Om hen daarbij te begeleiden hebben de heren Mael een band gerekruteerd die bestaat uit vijf frisse jongens die tezamen vele jaren jonger zijn dan de twee broers bij elkaar opgeteld. Dat was maar goed ook, want wie de muziek van Sparks een beetje kent weet dat het muziek voor jonge mensen is. Geen gemakzuchtig langdradig gesoleer met veel noten uit de losse pols. Daarvoor ga je maar naar Camel. Nee, nummers van Sparks zijn puntig, doelgericht, vliegen onverwacht uit de bocht, laten je alle hoeken van de kamer zien en blijken uiteindelijk toch een goed herkenbare kop, romp en staart te hebben.
Ron’s dansje (overigens niet tijdens genoemd nummer, maar tijdens The Number One Song In Heaven)
De band kon alles met soepel gemak en vanuit een prettig dienende houding aan. Van de minioperettes van Kimono My House en Propaganda tot de Moroderklassiekers van No. 1 In Heaven en van obscure 80s “hitjes” (Change) tot de instantmeezingers van Hippopotamus uit 2017, het klonk allemaal als de spreekwoordelijke Zwitserse klok. En Russel en Ron hadden alle ruimte om in de juiste mate te shinen. De inmiddels bijna zeventigjarige (!) Russel door gewoon alle noten te halen en de ideale charmante frontman te zijn. De drie jaar oudere Ron (met inmiddels grijze Hitlersnor) door de archetypische ondoorgrondelijke keyboardspeler te zijn die hij is. Een pose die hij tijdens The Number One Song In Heaven even doorbrak door omstandig zijn roze stopdas af te knopen en een parmantig dansje te doen. Dat doet hij natuurlijk avond aan avond, maar gisteren deed hij het wel mooi speciaal voor ons!

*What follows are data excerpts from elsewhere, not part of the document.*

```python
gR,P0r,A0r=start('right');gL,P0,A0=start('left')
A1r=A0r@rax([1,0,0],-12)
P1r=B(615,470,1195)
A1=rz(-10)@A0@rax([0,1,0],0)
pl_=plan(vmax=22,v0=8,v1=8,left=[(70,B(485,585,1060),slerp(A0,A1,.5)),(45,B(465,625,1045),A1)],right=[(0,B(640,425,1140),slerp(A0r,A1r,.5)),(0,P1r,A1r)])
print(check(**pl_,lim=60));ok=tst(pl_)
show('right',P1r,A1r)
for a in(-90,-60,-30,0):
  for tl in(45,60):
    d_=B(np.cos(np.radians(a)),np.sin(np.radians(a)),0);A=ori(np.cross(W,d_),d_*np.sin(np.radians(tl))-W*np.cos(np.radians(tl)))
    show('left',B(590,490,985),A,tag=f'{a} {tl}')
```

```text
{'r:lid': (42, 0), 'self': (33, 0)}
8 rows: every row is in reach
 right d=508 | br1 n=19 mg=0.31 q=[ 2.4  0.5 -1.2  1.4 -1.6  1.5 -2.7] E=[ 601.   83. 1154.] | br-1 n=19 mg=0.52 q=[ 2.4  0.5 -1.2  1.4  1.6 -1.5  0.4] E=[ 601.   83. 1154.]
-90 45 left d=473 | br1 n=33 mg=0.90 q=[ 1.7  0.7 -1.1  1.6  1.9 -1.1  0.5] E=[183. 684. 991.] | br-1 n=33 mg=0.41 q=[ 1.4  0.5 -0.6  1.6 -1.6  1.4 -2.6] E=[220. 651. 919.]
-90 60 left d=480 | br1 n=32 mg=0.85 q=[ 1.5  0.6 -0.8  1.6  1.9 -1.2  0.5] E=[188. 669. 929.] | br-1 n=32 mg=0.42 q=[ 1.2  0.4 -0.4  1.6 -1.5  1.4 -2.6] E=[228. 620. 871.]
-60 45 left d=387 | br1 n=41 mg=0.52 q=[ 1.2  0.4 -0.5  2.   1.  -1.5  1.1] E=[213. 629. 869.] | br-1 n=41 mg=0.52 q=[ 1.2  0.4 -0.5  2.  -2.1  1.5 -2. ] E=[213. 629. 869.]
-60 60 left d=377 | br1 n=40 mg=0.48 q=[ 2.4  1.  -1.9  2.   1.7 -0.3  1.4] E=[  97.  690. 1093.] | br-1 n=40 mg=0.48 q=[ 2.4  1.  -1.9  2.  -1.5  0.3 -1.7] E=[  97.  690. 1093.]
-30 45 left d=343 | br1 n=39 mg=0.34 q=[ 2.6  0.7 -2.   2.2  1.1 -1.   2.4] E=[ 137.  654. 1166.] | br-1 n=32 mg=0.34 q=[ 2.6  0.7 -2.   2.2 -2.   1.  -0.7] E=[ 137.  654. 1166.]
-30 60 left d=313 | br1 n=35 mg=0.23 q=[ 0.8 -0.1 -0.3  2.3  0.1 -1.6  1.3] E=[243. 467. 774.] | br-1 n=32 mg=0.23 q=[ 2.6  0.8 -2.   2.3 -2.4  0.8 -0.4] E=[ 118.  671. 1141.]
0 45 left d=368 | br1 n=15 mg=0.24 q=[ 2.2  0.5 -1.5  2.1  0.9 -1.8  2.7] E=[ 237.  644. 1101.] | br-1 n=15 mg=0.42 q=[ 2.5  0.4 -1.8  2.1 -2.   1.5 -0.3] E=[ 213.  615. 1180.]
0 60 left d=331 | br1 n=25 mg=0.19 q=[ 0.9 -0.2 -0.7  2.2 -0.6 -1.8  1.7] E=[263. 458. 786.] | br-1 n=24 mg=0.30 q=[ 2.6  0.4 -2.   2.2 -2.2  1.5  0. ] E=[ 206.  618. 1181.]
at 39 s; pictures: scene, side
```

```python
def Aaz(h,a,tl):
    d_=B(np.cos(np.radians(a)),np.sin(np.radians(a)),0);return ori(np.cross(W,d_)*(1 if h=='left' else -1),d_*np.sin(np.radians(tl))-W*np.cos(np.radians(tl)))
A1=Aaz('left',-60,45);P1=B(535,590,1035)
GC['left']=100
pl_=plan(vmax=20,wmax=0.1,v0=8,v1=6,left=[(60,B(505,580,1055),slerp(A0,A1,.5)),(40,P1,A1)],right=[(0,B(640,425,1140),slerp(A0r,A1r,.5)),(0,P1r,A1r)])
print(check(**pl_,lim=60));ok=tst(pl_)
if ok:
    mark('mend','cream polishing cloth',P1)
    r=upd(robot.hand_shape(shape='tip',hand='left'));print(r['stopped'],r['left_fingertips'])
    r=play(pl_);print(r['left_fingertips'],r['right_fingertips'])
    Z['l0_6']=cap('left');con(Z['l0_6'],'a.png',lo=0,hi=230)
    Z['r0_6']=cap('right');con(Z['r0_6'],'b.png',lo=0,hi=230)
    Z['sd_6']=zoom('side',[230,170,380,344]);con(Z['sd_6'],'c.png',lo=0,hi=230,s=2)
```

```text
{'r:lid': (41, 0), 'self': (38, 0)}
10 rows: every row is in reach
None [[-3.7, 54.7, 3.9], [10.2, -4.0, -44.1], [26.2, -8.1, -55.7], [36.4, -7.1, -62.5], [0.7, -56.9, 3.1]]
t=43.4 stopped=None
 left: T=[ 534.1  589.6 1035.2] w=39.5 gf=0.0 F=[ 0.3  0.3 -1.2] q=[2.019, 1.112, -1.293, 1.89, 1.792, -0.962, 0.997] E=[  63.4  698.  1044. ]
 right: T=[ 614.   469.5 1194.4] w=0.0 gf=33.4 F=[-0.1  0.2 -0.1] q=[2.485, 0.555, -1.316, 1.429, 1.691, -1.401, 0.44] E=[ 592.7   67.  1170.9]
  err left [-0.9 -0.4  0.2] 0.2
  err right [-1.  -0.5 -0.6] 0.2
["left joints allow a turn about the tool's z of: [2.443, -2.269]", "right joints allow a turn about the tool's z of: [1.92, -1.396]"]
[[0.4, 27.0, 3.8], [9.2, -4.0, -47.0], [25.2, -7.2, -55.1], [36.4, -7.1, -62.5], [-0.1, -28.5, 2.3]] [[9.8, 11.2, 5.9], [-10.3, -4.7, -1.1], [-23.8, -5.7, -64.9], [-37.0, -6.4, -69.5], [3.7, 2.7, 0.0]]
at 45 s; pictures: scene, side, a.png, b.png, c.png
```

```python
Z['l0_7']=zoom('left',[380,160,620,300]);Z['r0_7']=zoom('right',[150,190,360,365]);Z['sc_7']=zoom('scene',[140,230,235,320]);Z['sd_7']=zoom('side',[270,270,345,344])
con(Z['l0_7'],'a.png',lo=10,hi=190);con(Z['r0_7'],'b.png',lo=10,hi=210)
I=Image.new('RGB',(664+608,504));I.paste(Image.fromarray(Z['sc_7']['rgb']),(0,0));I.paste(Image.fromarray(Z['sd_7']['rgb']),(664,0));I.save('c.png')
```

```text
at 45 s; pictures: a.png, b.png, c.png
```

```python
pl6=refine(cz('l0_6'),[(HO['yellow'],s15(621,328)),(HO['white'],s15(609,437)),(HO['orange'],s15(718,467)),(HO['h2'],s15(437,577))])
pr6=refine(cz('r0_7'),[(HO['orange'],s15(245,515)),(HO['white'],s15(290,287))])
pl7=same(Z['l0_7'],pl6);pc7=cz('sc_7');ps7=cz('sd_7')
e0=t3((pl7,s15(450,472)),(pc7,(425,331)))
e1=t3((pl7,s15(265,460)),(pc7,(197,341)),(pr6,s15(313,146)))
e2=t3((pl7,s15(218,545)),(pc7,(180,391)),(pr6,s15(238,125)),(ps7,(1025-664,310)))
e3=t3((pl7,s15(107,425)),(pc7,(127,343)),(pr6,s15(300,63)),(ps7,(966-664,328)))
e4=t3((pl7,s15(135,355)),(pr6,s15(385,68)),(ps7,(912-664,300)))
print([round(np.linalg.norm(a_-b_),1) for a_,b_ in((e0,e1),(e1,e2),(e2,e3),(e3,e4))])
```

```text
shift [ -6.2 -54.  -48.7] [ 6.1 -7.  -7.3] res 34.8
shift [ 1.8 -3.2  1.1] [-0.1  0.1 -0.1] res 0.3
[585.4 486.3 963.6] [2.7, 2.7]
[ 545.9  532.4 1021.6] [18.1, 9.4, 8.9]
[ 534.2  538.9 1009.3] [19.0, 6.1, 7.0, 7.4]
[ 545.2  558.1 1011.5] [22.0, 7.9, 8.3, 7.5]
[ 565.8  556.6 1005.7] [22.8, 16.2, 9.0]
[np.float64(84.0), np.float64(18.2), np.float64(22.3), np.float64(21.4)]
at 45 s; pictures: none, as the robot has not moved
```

Eigenlijk was het allemaal alweer veels te snel afgelopen. Maar het besef dat we toch maar eventjes in het surreële universum van twee van de grootste muzikale geesten op aarde hebben mogen vertoeven bleef bij ons. En alsof er grotere machten mee speelden bleven zich de hele verdere avond allerlei vervreemdende taferelen aandienen. Van cafépubliek dat zich plotseling in engelachtig samenzang verhief (het bleek zanggroep Dekoor die hun concert in het café voortzette) tot andere concertbezoekers die doodleuk bij de DJ biertjes gingen bestellen en platen ging aanvragen bij de jongens en meisjes van de vestiaire. Op de fiets naar huis zag ik overigens ook nog wat vervreemdende dingen, maar dat wijt ik volledig aan de bijeffecten van de biologisch gebrouwen IPA die de kastelein van Tivoli schonk. Die mannen van Sparks kunnen daar niks aan doen, hoewel ze er natuurlijk wel een keer een leuk liedje over zouden kunnen maken.